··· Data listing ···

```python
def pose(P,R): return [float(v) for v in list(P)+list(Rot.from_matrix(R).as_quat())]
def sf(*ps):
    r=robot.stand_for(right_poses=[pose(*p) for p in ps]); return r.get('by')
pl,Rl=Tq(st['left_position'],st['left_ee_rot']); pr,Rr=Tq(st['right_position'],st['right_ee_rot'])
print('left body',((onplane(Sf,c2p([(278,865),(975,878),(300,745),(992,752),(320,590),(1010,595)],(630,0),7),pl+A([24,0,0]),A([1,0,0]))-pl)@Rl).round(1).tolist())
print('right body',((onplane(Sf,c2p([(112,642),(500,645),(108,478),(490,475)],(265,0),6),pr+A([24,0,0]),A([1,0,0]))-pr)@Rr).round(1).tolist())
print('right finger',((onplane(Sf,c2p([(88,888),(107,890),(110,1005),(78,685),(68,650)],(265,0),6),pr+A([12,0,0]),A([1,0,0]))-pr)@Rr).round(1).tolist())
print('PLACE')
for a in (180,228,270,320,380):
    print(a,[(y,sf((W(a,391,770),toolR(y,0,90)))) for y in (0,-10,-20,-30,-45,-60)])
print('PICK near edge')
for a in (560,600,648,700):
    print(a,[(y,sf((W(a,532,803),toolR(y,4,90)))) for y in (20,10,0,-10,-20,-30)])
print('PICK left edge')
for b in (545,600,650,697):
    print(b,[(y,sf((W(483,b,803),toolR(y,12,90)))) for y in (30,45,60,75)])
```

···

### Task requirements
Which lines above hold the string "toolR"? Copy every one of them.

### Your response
    print(a,[(y,sf((W(a,391,770),toolR(y,0,90)))) for y in (0,-10,-20,-30,-45,-60)])
    print(a,[(y,sf((W(a,532,803),toolR(y,4,90)))) for y in (20,10,0,-10,-20,-30)])
    print(b,[(y,sf((W(483,b,803),toolR(y,12,90)))) for y in (30,45,60,75)])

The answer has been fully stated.